Recalculating…Recalculating…
” The GPS blurted with unexpected but impeccable timing.

“Oh shut up!” Georgia snatched the useless device off its suction cup with a pop and tossed it on the floor of the passenger side. “Bitchy little know-it-all.”

Connie snorted. “Does she at least tell you where you are right now?”

“I’m officially nowhere,” Georgia huffed. “The last sign I saw was for Woodland Park and a place called Divide. Not sure where that is in relation to Denver, but at least I can say I’m now officially in the mountains. Don’t worry. I’ll make it to you eventually.”

 In the background, a familiar voice said, “Divide? Oh she’s less than two hours away. Tell her to let us call in Charli’s boys.”

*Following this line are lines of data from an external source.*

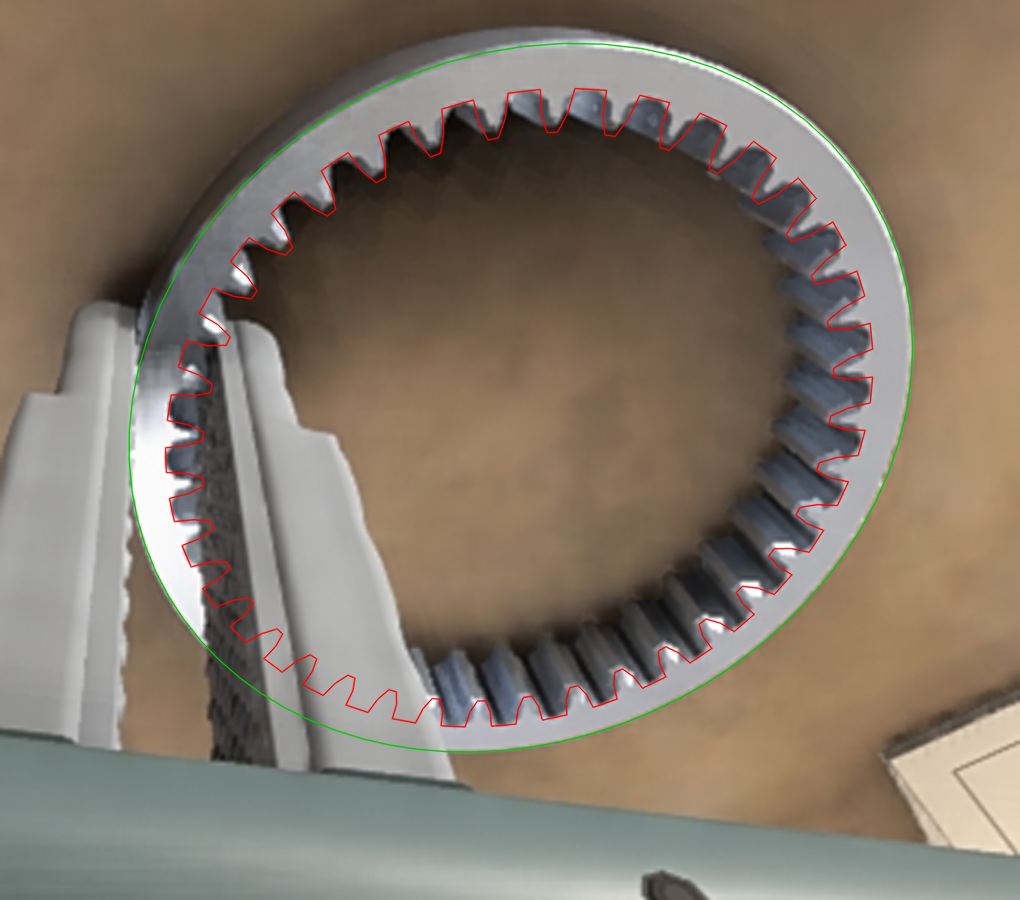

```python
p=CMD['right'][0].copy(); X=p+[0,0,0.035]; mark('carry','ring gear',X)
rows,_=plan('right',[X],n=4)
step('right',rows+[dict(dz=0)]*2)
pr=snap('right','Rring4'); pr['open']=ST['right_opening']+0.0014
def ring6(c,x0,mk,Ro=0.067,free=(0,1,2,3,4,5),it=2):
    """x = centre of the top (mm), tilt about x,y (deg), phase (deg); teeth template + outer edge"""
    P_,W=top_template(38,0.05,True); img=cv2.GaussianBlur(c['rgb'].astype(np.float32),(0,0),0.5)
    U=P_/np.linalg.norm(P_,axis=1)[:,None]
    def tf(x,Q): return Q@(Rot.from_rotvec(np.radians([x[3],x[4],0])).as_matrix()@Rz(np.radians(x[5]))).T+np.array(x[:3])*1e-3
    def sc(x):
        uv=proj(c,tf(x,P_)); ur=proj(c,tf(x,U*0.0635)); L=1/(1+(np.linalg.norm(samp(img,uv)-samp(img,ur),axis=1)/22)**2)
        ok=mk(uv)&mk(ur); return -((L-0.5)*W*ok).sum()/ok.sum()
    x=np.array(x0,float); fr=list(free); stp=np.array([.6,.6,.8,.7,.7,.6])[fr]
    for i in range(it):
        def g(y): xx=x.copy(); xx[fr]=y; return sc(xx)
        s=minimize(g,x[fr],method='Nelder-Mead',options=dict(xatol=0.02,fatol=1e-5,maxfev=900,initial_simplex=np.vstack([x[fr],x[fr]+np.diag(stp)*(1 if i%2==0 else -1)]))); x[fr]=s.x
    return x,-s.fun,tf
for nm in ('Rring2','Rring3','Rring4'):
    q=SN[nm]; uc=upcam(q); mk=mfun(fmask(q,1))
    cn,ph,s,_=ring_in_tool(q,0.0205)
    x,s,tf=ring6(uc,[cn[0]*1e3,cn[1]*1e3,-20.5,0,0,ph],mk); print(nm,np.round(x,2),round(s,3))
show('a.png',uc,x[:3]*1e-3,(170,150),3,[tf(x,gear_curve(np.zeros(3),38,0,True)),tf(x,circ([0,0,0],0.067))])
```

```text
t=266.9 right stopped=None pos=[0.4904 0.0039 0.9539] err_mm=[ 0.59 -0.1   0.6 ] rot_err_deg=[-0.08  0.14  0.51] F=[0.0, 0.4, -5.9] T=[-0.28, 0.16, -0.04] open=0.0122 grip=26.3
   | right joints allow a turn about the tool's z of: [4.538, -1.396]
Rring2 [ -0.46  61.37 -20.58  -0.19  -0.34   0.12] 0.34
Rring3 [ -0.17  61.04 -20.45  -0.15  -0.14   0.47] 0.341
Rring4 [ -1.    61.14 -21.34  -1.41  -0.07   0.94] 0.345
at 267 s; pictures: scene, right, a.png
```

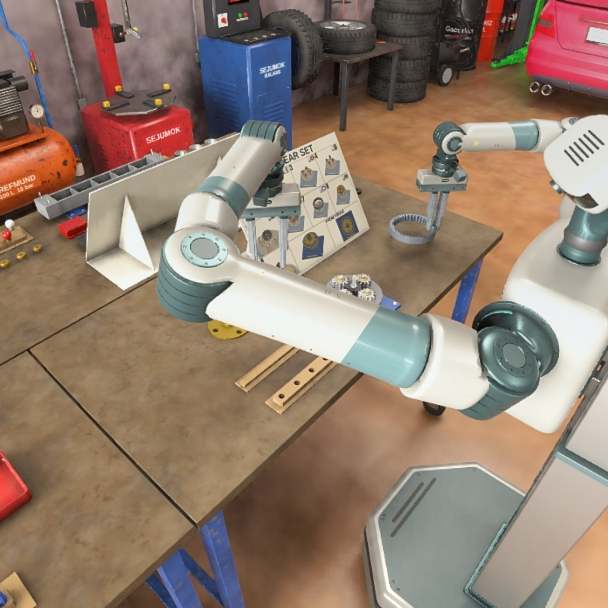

“I heard that, Lori Ann.” She raised her voice. “No one’s
boys
need to be called. I know how to change a flat tire. Besides, I have Roux to keep me company. She isn’t complaining, so there’s no reason for me to either.”

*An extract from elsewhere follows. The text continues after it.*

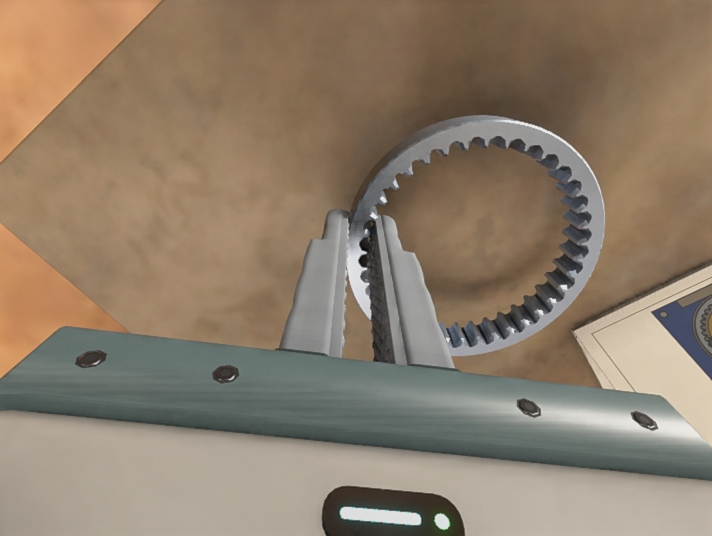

The large black mouth cur in the back seat raised her head sleepily when she heard her name. She stared at Georgia with those big, knowing eyes, judgmental in her silence. “I know. I know. I should have stopped as soon as this weather started. You don’t have to rub it in.”

“Why do I get the feeling you aren’t talking to me anymore?” Connie sounded amused.

Georgia knew she was being slightly defensive. “We all have our eccentricities, buddy. I’m the crazy writer who talks to my dog, and you…”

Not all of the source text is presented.